Market Overview

Downside Ahead For Biotech Stocks?

Downside Ahead For Biotech Stocks?

Since the August 24 and January 20 lows in the stock market, Biotechnology stocks have been massive under-performers. Currently there's little evidence to suggest the relative weakness in this sector is going to change anytime soon and current price action suggests further downside is ahead.


The daily chart of the Biotechnology ETF (NYSE: XBI) shows prices running into the upper end of the rising wedge it's been trading in since late January. After breaking above the April highs, prices were unable to hold onto higher prices and are now closing back below them to confirm a failed breakout. As a result, prices look poised to retest the confluence of support near $53 in the coming days. Given that prices are below a downward sloping 200 day moving average and momentum is in a bearish range, I don't expect the $53 level to hold and ultimately think that prices will retest their year-to-date lows near $44. As long as prices are below the upper trendline of this rising wedge pattern, the bias remains to the downside.
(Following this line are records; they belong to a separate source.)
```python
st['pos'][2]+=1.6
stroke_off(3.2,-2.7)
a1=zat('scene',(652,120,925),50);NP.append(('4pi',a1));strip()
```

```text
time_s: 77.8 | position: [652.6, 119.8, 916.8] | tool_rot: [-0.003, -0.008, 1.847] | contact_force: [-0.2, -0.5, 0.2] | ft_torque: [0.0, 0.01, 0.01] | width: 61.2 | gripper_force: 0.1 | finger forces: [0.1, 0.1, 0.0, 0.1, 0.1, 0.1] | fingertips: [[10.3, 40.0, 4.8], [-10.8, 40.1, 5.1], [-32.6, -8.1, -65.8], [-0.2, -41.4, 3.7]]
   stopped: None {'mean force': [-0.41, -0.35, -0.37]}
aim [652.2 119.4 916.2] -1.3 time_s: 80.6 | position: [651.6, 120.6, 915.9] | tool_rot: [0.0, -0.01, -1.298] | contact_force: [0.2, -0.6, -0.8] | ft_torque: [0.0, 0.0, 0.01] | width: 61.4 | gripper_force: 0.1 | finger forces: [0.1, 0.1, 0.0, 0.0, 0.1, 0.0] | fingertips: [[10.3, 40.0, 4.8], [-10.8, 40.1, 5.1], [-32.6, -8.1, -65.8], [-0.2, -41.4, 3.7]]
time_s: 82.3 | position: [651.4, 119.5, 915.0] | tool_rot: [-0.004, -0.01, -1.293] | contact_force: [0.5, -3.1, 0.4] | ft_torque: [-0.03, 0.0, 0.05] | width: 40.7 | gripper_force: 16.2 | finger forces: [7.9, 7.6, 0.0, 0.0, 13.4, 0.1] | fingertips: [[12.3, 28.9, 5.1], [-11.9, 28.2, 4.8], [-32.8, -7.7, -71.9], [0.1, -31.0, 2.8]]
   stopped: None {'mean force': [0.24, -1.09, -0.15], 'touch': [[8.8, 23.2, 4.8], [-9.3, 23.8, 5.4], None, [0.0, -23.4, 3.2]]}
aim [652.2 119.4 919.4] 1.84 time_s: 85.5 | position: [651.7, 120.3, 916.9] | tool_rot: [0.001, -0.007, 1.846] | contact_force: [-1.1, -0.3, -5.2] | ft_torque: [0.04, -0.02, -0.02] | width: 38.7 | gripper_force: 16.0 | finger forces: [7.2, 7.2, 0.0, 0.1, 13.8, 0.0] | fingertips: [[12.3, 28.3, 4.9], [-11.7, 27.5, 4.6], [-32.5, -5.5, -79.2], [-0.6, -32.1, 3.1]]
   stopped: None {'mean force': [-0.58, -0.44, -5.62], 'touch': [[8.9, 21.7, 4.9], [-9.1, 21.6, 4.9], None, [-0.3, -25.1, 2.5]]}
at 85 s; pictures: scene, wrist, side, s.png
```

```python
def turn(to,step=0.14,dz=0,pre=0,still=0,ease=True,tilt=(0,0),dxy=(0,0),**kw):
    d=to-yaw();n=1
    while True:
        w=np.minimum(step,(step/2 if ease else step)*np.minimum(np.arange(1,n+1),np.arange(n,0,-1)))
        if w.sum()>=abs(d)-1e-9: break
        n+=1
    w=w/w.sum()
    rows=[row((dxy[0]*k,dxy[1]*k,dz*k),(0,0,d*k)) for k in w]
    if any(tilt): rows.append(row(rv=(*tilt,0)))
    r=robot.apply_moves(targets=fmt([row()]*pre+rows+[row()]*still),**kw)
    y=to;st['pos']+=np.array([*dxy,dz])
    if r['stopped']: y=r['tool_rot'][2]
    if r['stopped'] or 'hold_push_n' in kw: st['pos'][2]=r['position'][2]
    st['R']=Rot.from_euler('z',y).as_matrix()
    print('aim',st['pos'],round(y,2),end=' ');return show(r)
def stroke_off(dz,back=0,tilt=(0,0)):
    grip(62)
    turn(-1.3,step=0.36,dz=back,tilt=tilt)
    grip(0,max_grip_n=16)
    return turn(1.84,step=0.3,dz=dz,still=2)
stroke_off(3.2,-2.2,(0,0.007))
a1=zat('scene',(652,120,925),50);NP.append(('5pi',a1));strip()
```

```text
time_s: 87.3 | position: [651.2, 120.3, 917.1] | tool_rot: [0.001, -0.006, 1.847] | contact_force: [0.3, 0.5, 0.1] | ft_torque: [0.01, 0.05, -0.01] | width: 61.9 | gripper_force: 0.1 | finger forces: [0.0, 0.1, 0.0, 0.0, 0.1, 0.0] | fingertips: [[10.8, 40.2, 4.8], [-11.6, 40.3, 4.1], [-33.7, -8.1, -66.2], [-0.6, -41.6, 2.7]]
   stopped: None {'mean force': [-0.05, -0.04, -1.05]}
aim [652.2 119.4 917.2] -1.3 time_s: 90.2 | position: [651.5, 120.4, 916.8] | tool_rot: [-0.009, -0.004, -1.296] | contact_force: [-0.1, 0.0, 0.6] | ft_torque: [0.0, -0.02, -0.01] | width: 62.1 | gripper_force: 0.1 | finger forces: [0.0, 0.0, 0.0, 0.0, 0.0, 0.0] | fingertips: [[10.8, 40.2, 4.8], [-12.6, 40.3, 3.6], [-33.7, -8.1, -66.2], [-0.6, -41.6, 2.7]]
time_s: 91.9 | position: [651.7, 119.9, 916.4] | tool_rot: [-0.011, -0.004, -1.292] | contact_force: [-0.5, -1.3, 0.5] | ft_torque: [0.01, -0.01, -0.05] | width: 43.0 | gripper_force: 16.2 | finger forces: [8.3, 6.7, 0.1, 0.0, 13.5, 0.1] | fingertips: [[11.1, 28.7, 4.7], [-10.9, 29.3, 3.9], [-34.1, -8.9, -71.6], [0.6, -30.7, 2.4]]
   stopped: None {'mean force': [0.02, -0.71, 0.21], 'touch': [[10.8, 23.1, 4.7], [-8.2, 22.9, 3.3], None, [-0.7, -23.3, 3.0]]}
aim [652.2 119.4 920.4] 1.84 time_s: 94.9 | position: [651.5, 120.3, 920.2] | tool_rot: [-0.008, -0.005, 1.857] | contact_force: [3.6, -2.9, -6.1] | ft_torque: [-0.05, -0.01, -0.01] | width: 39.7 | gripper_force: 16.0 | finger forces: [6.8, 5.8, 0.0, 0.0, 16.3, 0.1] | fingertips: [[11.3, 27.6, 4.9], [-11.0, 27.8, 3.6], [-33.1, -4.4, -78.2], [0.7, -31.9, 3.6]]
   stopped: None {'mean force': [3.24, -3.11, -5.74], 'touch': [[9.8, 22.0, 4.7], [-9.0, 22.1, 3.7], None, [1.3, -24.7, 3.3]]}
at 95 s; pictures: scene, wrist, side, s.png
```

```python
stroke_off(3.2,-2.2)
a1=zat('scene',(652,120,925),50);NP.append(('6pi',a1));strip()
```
Given the weakness in XBI, it's no surprise that there are many individual components of the sector that look vulnerable to further downside at current levels. One of these components is Vertex Pharmaceuticals (NASDAQ: VRTX).

VRTX Weekly

Structurally, a neutral / bearish bias is appropriate in this stock as long as prices remain below the 2000 highs near $100. The stock failed to hold onto its new all-time highs and now needs to work through the overhead supply that's been created by its trading above 100 for roughly 16 months. This can either be achieved through further consolidation and time, or sellers will become more aggressive and the stock will sell off from current levels. Obviously the former is the healthier alternative, but I think it's the lower probability outcome. Overall, these conditions present no reason to be long this stock unless it's above the 2000 highs of $100.


VRTX Daily

Tactically, it's clearly indicated by the downward sloping 200 day moving average and momentum maintaining its bearish range that this stock remains in a long-term downtrend. Earlier this month prices retested former support at the September lows and the 38.2% Fibonacci retracement of the 2016 decline, but are now rolling over once again. As long as we're below the September lows, the bias remains to the downside and the stock looks likely to retest its year-to-date lows of $76.


The Bottom Line

Current market conditions suggest a neutral / bearish bias is appropriate in Biotechnology stocks. The Biotech ETF looks like it will ultimately test, and fail at, support near $53 before heading back toward its year-to-date lows of $44. Vertex Pharmaceuticals is one component of this sector that looks particularly vulnerable at current levels. As discussed above, it's likely that the stock will retest its year-to-date lows of $76 if it cannot get back above the September lows.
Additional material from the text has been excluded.